La muerta enamorada es una narración retrospectiva del párroco Romualdo, quien, en primera persona (y con cierta forma epistolar cuyo destinatario es un “hermano”) escribe una “historia singular y terrible” que gira en torno a la seducción autodestructiva que ejerce en él una vampiresa. Entre la realidad y la fantasía, la vigilia y el sueño, el joven Romualdo ofrece un relato vagaroso sobre la existencia de sus ensoñaciones eróticas con una hermosa mujer. La primera visión aconteció en la ceremonia de ordenación como sacerdote, donde esta dama le conmina demoníacamente a rechazar los votos. Aunque consigue dominar sus impulsos, ya para siempre la fragilidad de sus sentidos le abocará al gozo y al tormento, a una consternada voluntad vital que se debate entre la obediencia sacerdotal y el alucinado e irresistible atractivo de la autodestrucción amatoria. Más adelante, Romualdo llegará a su nuevo destino parroquial y asistirá aturdido a una palaciega sala fúnebre: la misteriosa mujer, Clarimonde, reposa muerta ante sus ojos. Sin poder contenerse, sus labios se posarán sobre los labios de la difunta, quien despertará con “inefable éxtasis”… A partir de aquí, la no muerta visitará al joven cada noche en una suerte de sangriento idilio nocturno… El desengaño final llegará con la visita a la tumba de Clarimonde y su belleza transmutada en putrefacción tras ser rociada con agua bendita. La vampiresa, expuestas las miserias de su nada, repudiará a su amante y desaparecerá como un espectro…

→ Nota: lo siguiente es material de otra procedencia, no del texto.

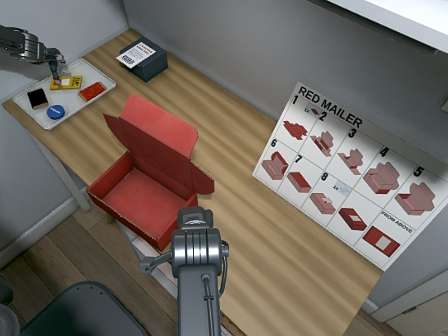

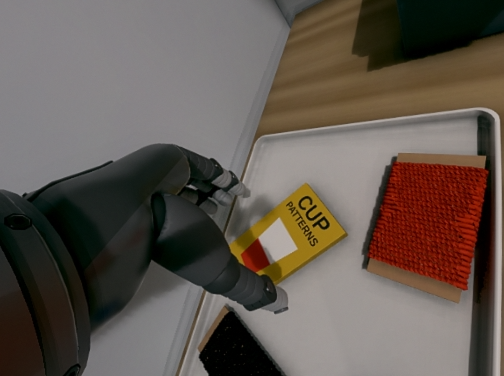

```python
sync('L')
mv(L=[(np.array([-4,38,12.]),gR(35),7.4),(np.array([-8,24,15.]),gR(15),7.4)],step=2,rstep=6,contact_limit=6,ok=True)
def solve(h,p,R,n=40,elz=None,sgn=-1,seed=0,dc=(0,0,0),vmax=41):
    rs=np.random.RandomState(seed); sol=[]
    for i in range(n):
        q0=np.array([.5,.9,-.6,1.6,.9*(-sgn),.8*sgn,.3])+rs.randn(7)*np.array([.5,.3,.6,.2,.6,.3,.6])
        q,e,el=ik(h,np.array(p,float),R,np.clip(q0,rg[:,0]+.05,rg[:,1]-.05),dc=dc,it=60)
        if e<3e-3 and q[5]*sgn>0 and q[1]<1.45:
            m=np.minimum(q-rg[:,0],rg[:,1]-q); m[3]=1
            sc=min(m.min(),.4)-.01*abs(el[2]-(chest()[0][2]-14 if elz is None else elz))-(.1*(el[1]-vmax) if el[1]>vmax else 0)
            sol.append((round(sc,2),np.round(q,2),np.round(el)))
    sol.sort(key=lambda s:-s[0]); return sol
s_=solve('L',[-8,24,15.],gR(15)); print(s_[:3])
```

            Entre las múltiples formas que ha adoptado el vampiro en la literatura, el de la muerta enamorada de Gautier se convertirá en gran medida en un arquetipo romántico y finisecular. Así se aprecia la figura de la vampiresa y su arrollador hechizo voluptuoso, su gozo feroz y salvaje al vislumbrar la sangre. Gautier nos brinda un pasaje delicioso de este placer vital. Romualdo, ante un corte casual en un dedo, asiste impávido a la respuesta visceral de su amada, quien, con monstruosa delicadeza saborea su sangre “lenta, amaneradamente, como un gourmet…”. Porque más allá del mito vampírico, el autor nos regala una verdadera joya literaria donde el estilo y sus poéticas implícitas son precursoras de la narrativa y la lírica esteticistas fin de siècle. En el inicio del relato se alude a Sardanápalo, un tipo de personaje histórico tan atractivo para los decadentes y que ya había servido a Gautier en estas mismas fechas como modelo de épater la bourgeoisie. La descripción de la maligna Clarimonde en la iglesia rezuma prerrafaelismo decadente (“La encantadora criatura destacaba en ese fondo sombrío como una revelación angélica”); con algunos símiles sacrílegos, identificados a un ser infernal: “sus bellas manos, más perfectas, más diáfanas que una hostia”. El decadentismo de la sala fúnebre es de una languidez pre-d’annunziana, así como el enclave veneciano de uno de sus episodios. La conjunción de Eros y Thánatos y el carácter satánico de la narración no pertenecen a la retórica romántica, sino a una nueva y refinada sensibilidad cuyos rasgos empezaba Gautier a forjar en la temprana década de los treinta. Del mismo modo, las pioneras tendencias parnasianas y simbolistas subyacen en descripciones, en el amparo del tópico de lo inefable o en la alusión a símbolos tan caracterizadores como la hermosura del cisne o la imagen del escultor y el valor pictórico de la literatura.